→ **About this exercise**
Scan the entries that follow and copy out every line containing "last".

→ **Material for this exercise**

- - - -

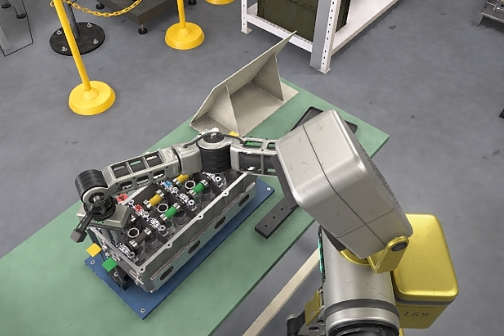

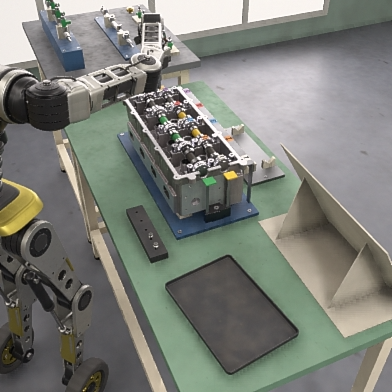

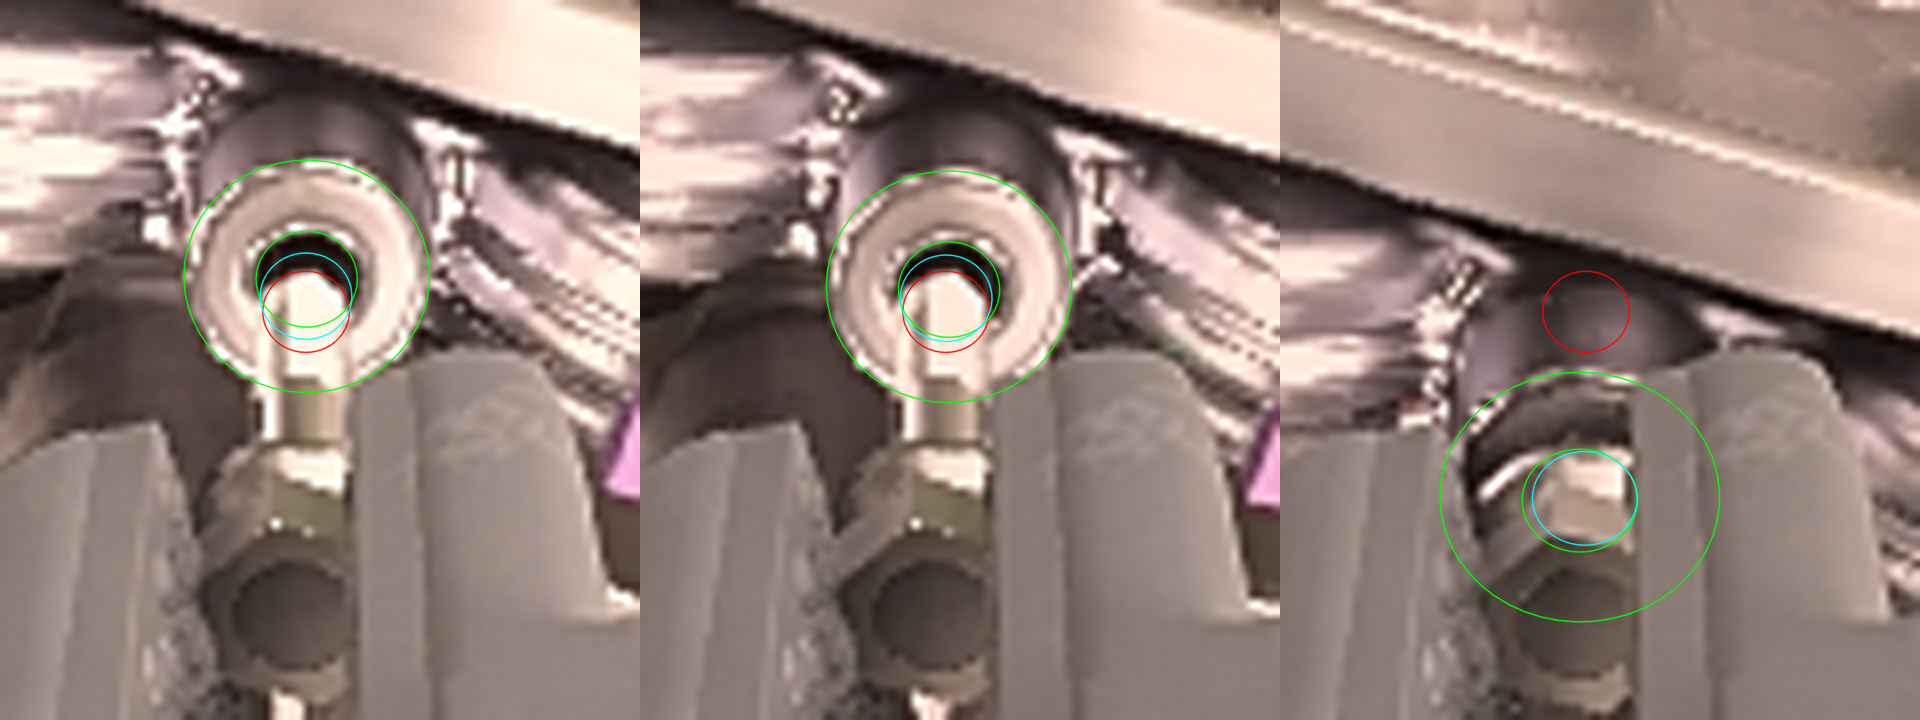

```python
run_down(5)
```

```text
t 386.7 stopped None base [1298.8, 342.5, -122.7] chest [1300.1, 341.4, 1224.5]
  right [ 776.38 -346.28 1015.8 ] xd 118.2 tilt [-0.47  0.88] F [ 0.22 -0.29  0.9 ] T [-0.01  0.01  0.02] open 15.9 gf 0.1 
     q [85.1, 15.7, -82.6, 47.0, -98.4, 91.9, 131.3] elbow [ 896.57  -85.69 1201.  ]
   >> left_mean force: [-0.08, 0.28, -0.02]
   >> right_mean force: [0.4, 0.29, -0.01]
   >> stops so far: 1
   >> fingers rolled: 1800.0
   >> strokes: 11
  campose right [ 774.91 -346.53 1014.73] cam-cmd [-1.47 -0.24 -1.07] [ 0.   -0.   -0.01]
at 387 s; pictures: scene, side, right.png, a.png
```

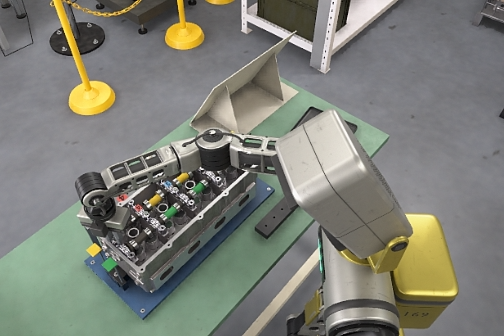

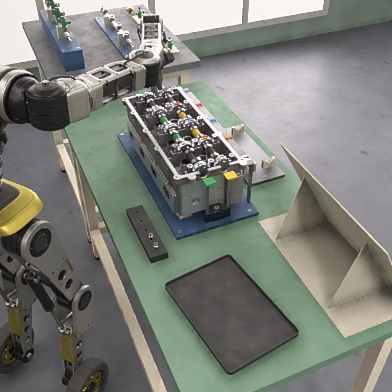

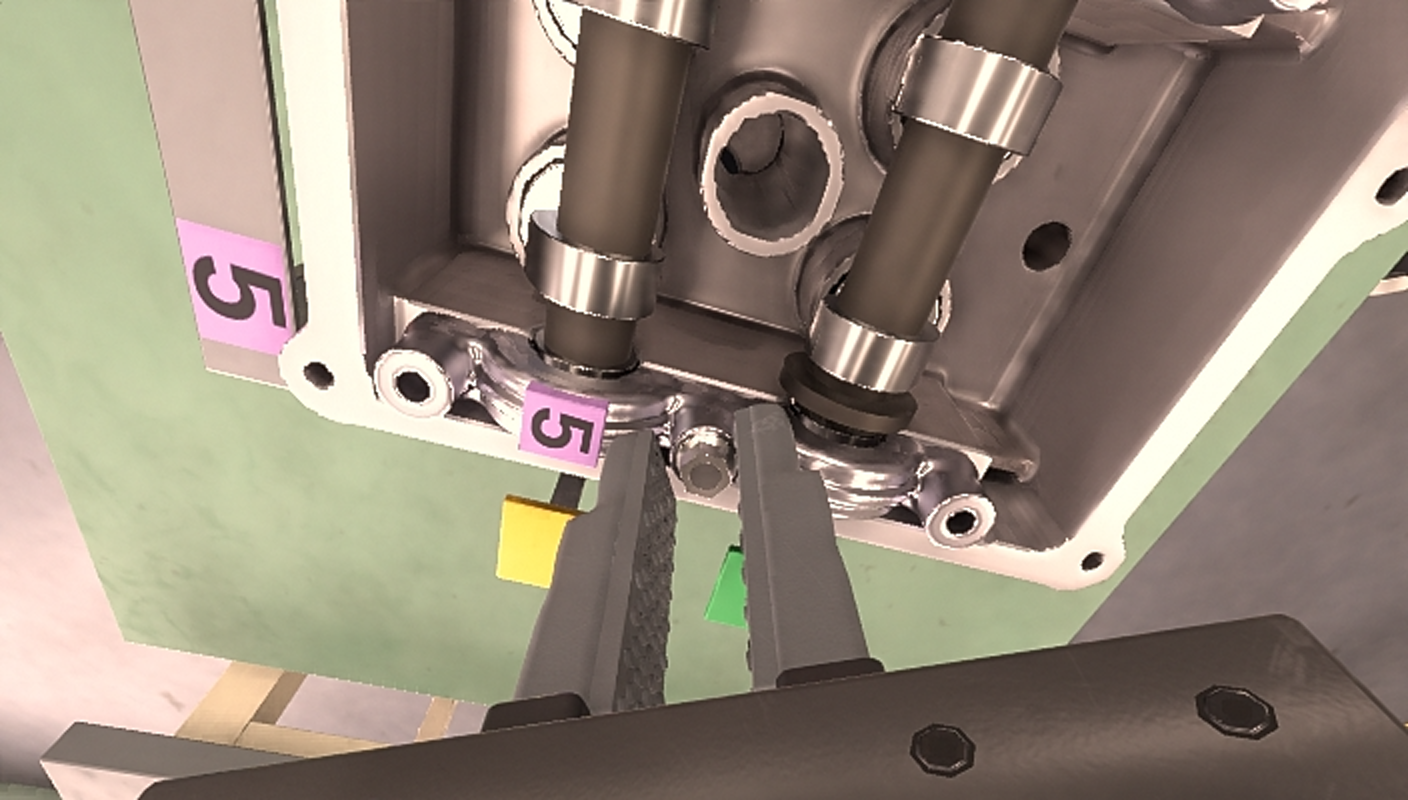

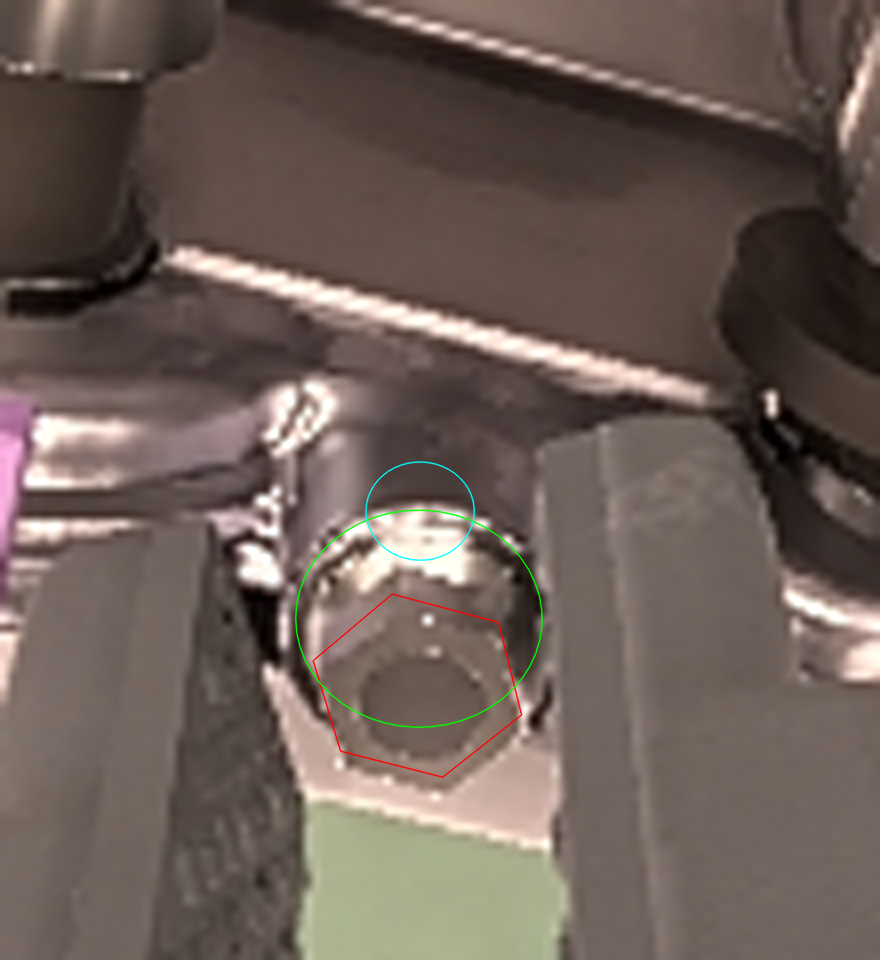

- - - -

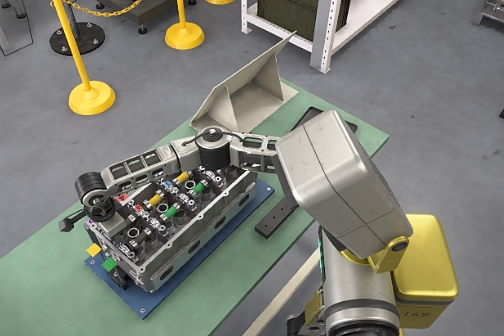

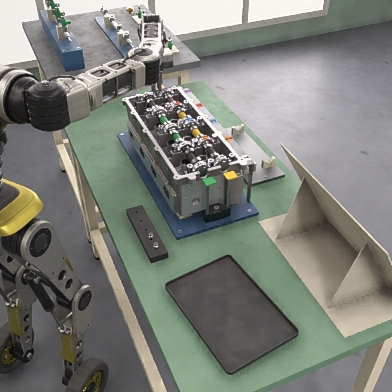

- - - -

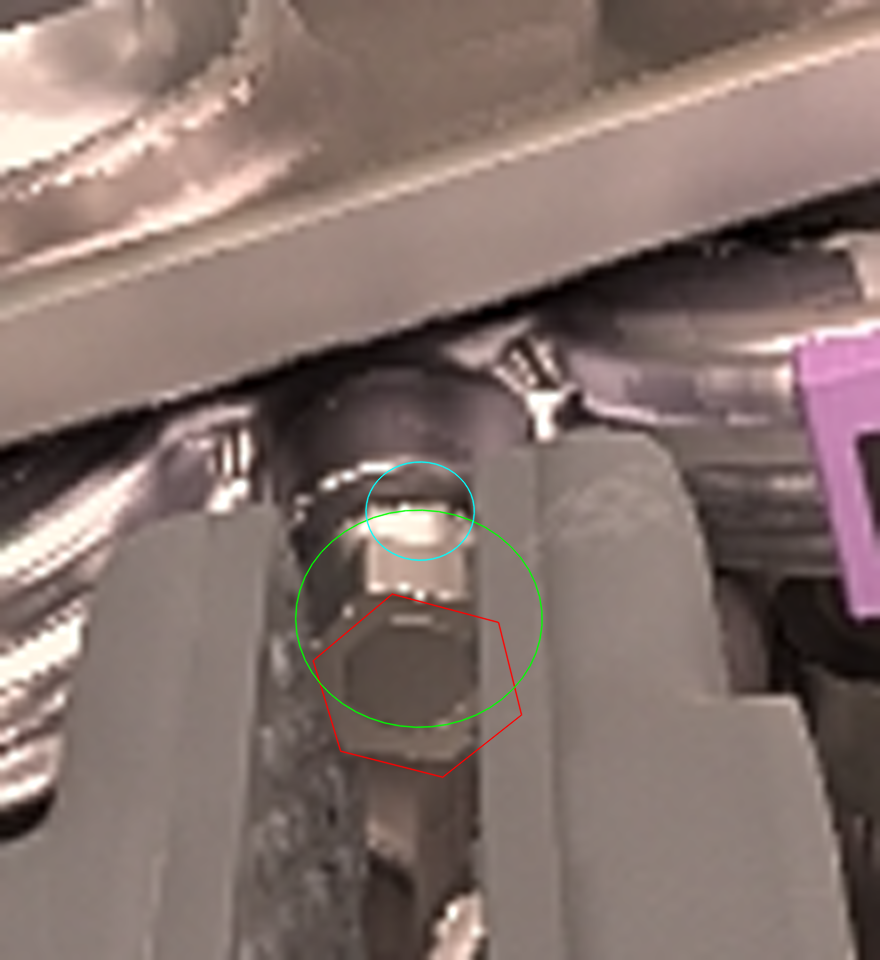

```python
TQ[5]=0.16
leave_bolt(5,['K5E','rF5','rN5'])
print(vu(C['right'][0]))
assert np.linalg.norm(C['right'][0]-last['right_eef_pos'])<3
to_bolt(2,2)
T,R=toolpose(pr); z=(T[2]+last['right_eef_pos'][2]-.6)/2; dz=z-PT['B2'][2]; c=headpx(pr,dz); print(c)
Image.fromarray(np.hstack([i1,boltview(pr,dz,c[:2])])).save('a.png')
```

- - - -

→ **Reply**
assert np.linalg.norm(C['right'][0]-last['right_eef_pos'])<3
T,R=toolpose(pr); z=(T[2]+last['right_eef_pos'][2]-.6)/2; dz=z-PT['B2'][2]; c=headpx(pr,dz); print(c)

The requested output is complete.